For anyone with a certain idea about the free-ranging spirit of American college life, the taste for bureaucracy and logistics among co-op members can seem staggering. “One of the things that amazed me when I came here,” said Alan Robinson, the general coordinator of College Houses, “was that so many students wanted to impose rules on themselves.”

In addition to a labor czar, each house has various managers and officers, committee and subcommittee delegates, as well as a representative who serves on the board of either College Houses or the Inter-Cooperative Council, the other umbrella organization through which the co-ops here function. In most houses, regular meetings are held to discuss paint colors, parking, guest policy, labor infractions and ways to market co-op life.

“It’s work, it’s a lot,” acknowledged Ana Wolfowicz, a senior living in Pearl Street, a 120-member co-op with its own pool. “But there’s not an R.A. telling me when to turn the lights out, and we decide if we’re going to buy a TV or organic coffee. No one is doing that for us.”

Members can also decide whether the ornery or impertinent among them should be submitted for review. The choice of one condiment brand or another can prompt impassioned debate. Recently, at Pearl Street, there was much discussion over how to handle students who might use drugs. A few weeks ago one member called the police to report the smell of marijuana in a nearby room.

Such an act would have seemed unimaginable 30 years ago on the premises of Pearl Street, easily the most storied building on campus. Originally constructed as a women’s dormitory in 1961, the house, called Mayfair House then, was home to Farrah Fawcett in her undergraduate years. Later it was reinvented as a co-op known as the Ark, where in the late 60’s and the 70’s beer replaced soda in the vending machines. By the 80’s drug habits were so pervasive in the Ark that it was shut down in 1988 because of “anarchy and building destruction,” as the brochure for College Houses puts it.

French House, the co-op where Mr.
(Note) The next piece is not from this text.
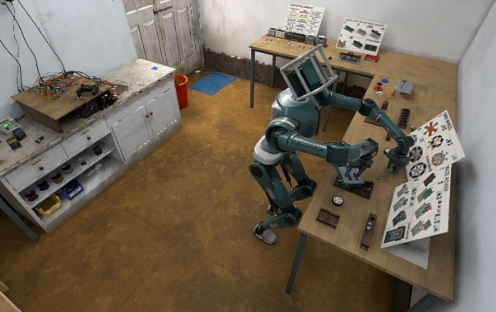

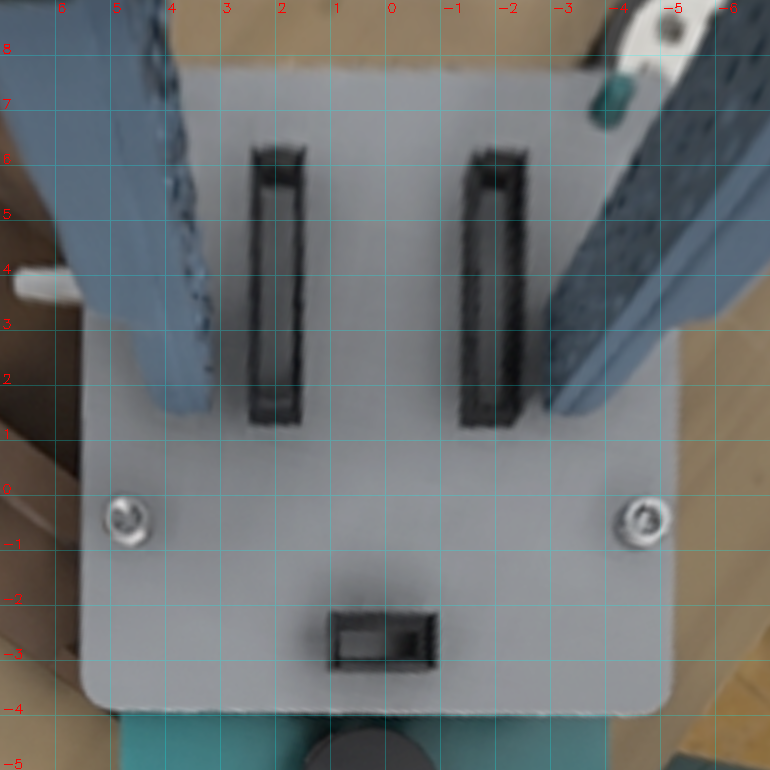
Stovall lives, is in many ways emblematic of a new ethos in student communal living, one in which social hedonism, commitment to a vegetarian diet and a monolithic political view no longer hold as the predominant conventions. French House is also known as the carnivore’s house; meat is served every evening. Ten of its 20 residents attend the Hill Country Bible Church nearby every Sunday. Dating within the house is discouraged. “The stereotype is that we are hippies and drug addicts,” said Patrick King, an art student and one of Mr. Stovall’s housemates. “We are neither hippies nor drug addicts.”

The new co-op that College Houses is about to build will rise seven stories, with every two floors functioning as a co-op with its own kitchen and the ground floor for mingling. Phillip Reed, a local architect, found inspiration for the building in a giant jungle gym he saw at the Burning Man festival, but the specifics are being dictated by his client: a board of students who have asked for ample outdoor space, common areas and courtyards where they can show movies and watch bands. The building has been designed so that moving through it will enhance sociability, because sociability is the students’ primary concern.

“Students now come to college with a whole set of different expectations,” Mr. Reed said. “They want a double bed, their own bedroom, a walk-in closet” — some of these amenities are available in co-ops, some not — “but what they don’t want is forced isolation.”

Nor, it seems, do they have much interest in the cool palette of modern interior design and the lack of intimacy it implies. One way that co-op members in Austin in 2006 seem similar to their counterparts 30 years ago is their choice of appointment. Batik thrives, so too Che posters, acid wall colors and sofas seemingly rescued from meth labs. To visit the bedrooms in many houses is to think one has stepped into a Tunisian massage parlor.

The co-op by way of Elle Décor apparently has yet to come; on the other hand, graduation is a gateway to a lifetime of beige.